Turkey’s president fires Naci Agbal after just four months on the job following surprise increase in interest rates.
Turkey’s president has fired the central bank governor, who in his four months in office had won the praise of investors for hiking interest rates and promising tighter monetary policies.
In a decree published in the Official Gazette early on Saturday, President Recep Tayyip Erdogan announced the departure of Naci Agbal, a former finance minister.
He is to be replaced by a banking professor who has argued for lower interest rates.
Agbal was brought in to lead the central bank after the Turkish lira hit record lows and inflation soared. In his months in office, Agbal had hiked the benchmark rate a total of 875 basis points, working to rebuild the credibility of the central bank after it was damaged by years of unorthodox policies.
Agbal’s most recent hike of 200 points on Thursday took the rate to 19 percent, which was higher than analysts expected.

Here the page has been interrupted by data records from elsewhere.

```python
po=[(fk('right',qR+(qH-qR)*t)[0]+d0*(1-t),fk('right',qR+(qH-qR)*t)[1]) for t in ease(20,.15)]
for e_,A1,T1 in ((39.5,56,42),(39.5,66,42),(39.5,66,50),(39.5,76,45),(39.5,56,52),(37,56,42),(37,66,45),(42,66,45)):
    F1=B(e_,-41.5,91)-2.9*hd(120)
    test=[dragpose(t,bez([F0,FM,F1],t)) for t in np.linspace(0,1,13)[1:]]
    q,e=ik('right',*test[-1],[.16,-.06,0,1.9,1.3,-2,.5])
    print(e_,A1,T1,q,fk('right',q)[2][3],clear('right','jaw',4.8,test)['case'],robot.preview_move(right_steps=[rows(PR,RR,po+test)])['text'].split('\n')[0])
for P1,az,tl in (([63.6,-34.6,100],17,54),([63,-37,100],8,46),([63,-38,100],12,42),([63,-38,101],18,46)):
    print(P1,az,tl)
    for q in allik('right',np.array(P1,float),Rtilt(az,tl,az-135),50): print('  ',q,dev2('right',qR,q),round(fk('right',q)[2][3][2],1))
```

The bank said tight monetary policy would be maintained until inflation, which has hit 15.61 percent, was brought under control.
Erdogan is openly averse to high interest rates, claiming high rates cause inflation, which stands in opposition to mainstream economic theory.
He has pressured the central bank to keep rates low to fuel borrowing and growth. Critics say the independence of the central bank has been severely damaged through political pressure.
Erdogan’s decree on Saturday appoints Sahap Kavcioglu as the new central bank head. Kavcioglu is a banking professor and a columnist in a pro-government newspaper where he has argued for low interest rates.
He previously served as a politician in Erdogan’s ruling party.
Past central bank managers before Agbal have burned through most of Turkey’s reserves trying to support the currency while rates remained well below that of inflation.
A modest recovery in the lira’s value since Agbal’s appointment in November had given the impression he had won Erdogan’s blessing to keep the rate high for some time to ward off inflation and help the lira recover.
But Erdogan’s dislike of high interest rates has remained consistent, with him saying as recently as January that he was “absolutely against” them.
“I know our friends get angry but with all due respect, if I am president of this country I will keep saying this because I believe that high interest rates will not help develop this country,” he said.